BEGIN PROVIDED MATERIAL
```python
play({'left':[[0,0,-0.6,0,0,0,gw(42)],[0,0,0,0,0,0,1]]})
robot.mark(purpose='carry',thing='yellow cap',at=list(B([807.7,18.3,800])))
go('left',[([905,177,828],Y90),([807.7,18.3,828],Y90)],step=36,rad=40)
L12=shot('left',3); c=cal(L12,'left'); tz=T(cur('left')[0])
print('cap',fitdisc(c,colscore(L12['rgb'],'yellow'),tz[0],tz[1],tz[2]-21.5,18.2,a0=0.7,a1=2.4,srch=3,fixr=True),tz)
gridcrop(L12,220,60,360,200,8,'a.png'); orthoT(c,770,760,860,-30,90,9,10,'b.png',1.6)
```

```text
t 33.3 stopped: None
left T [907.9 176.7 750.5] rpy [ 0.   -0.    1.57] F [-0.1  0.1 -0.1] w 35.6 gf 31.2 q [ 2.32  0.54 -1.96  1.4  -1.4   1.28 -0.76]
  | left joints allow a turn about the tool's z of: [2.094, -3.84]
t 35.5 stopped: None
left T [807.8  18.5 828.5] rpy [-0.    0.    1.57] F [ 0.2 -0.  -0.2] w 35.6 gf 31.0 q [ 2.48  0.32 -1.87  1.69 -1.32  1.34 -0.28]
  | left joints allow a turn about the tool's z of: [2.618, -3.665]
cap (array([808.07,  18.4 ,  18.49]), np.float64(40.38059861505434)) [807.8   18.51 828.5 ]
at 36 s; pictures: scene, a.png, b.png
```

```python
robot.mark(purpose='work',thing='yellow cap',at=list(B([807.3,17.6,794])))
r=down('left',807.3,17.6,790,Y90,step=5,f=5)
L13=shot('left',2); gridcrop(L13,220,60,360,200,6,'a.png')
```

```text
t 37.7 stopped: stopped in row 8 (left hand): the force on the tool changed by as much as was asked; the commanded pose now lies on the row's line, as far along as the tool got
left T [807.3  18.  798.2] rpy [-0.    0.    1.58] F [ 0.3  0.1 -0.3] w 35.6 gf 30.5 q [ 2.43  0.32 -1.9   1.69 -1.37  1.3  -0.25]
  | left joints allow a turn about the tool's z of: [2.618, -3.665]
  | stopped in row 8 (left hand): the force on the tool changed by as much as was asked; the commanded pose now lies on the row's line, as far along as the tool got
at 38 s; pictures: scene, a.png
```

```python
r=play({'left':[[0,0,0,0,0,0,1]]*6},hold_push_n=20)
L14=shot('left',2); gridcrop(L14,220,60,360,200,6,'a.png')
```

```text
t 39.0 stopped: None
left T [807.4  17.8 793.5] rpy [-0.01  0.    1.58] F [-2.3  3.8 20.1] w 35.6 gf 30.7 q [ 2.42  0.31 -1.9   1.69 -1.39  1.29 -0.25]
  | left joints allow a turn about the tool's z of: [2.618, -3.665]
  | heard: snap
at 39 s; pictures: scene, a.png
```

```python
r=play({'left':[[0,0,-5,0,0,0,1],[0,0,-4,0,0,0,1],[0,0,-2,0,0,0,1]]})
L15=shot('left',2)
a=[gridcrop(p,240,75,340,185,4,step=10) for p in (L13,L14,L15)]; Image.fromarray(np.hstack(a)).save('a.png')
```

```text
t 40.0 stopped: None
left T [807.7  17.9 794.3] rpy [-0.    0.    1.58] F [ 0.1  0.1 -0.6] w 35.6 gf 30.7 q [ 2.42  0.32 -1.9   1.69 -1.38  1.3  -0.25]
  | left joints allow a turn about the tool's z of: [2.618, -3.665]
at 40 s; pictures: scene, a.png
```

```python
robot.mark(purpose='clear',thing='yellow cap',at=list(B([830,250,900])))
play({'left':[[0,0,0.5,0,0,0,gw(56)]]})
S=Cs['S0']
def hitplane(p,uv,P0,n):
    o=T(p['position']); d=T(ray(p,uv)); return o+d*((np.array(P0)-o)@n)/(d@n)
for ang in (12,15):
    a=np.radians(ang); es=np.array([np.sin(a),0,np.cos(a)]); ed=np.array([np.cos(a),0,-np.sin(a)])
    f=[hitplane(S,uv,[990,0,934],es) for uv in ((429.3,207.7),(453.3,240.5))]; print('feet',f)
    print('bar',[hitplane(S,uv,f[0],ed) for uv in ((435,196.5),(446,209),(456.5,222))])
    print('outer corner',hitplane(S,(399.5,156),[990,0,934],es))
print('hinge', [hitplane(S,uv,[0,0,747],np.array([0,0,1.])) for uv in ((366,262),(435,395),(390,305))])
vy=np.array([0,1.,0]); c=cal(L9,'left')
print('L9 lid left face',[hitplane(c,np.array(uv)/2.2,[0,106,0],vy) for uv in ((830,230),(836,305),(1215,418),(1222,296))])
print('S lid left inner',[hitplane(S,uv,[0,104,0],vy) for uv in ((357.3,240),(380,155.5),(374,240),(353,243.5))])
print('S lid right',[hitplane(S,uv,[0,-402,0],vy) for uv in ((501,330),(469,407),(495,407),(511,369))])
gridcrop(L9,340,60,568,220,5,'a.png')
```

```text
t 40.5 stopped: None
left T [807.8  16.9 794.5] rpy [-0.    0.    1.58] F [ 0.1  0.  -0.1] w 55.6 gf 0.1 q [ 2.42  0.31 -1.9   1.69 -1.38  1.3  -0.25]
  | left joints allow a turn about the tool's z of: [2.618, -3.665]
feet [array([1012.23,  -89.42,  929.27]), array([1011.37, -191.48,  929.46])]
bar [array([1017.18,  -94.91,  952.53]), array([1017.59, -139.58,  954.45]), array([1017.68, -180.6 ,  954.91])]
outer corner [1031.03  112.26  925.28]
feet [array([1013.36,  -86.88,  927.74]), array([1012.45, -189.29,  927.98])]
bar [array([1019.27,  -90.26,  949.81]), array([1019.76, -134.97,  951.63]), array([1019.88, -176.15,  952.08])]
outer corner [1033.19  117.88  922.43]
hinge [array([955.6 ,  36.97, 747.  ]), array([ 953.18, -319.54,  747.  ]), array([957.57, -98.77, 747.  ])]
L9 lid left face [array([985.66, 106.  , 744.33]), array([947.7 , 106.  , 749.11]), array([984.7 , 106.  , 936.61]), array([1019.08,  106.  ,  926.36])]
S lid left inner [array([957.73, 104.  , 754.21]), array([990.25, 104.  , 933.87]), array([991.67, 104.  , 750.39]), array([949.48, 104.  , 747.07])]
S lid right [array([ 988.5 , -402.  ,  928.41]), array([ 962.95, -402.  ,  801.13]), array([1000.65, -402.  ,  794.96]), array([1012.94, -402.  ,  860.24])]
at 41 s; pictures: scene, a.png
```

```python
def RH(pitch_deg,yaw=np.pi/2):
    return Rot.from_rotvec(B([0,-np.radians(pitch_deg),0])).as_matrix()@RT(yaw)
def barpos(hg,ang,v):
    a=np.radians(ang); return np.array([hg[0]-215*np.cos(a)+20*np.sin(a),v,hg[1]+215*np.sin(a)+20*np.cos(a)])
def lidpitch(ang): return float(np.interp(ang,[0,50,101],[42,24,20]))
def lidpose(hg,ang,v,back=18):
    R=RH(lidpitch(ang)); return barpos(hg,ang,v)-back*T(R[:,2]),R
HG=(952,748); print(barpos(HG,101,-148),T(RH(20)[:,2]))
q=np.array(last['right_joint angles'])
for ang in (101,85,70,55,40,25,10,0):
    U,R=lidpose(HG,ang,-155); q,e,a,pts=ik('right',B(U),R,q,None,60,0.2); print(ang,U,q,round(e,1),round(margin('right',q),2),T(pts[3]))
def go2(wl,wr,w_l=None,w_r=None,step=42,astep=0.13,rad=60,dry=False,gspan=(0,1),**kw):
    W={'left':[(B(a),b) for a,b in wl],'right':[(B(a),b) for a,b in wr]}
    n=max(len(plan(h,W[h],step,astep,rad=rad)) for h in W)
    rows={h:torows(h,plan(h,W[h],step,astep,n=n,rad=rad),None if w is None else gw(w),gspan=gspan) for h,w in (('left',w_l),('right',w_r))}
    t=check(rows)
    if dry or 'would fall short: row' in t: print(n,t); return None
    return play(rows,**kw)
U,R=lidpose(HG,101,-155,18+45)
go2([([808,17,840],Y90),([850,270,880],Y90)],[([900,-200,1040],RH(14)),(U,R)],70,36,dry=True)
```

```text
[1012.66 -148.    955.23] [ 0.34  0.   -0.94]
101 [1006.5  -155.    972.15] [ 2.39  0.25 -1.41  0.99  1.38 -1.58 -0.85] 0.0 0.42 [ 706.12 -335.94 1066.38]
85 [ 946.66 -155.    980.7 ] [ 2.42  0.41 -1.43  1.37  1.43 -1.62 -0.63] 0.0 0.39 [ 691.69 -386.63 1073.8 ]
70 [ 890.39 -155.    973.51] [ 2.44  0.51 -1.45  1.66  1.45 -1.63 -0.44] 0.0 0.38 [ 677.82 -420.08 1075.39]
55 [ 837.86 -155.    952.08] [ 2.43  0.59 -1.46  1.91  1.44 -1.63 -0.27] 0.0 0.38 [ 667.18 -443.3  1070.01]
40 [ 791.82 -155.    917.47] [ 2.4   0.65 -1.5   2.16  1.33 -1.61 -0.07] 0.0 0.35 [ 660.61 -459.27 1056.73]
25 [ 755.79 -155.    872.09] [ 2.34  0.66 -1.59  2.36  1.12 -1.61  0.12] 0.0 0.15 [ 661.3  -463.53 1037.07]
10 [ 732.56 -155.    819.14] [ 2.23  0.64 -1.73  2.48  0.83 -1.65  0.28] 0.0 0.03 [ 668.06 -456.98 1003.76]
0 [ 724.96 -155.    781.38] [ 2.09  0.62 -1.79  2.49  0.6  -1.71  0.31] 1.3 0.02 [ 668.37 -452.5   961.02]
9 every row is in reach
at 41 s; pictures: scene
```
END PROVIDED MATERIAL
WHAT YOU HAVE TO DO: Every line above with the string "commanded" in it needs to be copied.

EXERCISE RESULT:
t 37.7 stopped: stopped in row 8 (left hand): the force on the tool changed by as much as was asked; the commanded pose now lies on the row's line, as far along as the tool got
  | stopped in row 8 (left hand): the force on the tool changed by as much as was asked; the commanded pose now lies on the row's line, as far along as the tool got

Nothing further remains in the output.